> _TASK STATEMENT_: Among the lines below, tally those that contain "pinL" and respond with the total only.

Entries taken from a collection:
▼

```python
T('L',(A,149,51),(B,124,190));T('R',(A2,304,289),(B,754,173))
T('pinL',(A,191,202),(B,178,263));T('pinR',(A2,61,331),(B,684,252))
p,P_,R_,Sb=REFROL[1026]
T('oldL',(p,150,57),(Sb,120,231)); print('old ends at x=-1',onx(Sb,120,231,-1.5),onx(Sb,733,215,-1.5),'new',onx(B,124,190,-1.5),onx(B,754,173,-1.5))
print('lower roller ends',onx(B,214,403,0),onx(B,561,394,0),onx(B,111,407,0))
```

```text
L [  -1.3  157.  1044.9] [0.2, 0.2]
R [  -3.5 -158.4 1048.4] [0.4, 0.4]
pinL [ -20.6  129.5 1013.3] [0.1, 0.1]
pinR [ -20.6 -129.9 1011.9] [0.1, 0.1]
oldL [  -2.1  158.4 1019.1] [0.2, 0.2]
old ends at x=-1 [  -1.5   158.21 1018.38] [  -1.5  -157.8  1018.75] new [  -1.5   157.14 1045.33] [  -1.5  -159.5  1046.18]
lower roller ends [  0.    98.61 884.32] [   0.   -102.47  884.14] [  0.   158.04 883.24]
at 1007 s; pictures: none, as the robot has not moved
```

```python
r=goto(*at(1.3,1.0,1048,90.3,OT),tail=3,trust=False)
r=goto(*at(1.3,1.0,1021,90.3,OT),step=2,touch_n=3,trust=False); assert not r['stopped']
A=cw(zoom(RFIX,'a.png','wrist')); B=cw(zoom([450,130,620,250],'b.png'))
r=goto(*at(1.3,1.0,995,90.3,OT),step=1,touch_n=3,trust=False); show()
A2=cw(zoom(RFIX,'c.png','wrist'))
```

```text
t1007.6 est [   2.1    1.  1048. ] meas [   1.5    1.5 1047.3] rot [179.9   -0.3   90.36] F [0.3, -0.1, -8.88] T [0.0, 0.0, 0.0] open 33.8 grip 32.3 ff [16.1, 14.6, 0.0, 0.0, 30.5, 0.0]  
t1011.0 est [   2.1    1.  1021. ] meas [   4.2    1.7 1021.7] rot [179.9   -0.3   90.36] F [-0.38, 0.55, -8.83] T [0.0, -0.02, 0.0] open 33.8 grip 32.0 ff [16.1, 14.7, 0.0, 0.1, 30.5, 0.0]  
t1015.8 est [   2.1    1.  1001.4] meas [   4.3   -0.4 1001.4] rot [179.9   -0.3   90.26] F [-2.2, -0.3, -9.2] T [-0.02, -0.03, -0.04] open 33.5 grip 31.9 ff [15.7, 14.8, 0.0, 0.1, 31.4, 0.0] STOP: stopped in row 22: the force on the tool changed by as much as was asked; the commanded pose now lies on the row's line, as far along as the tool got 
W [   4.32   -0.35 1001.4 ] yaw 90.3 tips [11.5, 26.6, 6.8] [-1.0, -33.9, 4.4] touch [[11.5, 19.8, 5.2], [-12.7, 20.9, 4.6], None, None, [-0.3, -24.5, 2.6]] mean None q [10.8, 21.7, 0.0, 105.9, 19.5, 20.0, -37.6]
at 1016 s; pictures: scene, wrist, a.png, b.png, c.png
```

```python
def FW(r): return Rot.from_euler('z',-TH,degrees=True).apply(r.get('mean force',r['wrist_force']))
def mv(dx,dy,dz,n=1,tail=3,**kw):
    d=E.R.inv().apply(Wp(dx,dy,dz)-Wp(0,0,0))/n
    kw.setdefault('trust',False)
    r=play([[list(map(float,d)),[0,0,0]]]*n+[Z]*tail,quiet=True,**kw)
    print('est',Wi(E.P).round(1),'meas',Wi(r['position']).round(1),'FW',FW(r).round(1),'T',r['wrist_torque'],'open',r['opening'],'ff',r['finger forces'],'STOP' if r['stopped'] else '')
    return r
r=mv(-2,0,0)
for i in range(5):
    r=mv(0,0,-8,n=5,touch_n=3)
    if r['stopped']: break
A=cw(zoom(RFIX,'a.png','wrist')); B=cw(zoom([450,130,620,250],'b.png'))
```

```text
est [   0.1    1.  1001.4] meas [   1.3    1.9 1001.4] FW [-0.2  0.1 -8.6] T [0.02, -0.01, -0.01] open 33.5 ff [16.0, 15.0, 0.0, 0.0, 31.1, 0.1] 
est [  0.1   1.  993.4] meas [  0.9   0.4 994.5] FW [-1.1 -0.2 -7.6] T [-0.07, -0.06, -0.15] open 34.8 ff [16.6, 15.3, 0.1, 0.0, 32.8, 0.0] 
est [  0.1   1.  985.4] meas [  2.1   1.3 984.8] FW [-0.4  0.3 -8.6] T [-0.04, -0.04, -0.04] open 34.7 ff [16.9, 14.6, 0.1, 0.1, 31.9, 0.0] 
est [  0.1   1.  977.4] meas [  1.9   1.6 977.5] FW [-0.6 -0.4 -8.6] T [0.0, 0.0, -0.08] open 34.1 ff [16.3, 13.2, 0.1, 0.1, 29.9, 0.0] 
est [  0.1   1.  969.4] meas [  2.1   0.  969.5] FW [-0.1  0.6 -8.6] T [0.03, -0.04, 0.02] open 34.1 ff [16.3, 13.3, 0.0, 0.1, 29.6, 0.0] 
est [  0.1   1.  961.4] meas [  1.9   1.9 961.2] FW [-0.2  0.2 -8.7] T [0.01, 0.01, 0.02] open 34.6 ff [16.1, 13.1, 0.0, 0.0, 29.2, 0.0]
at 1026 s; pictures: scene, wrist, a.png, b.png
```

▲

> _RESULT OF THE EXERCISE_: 2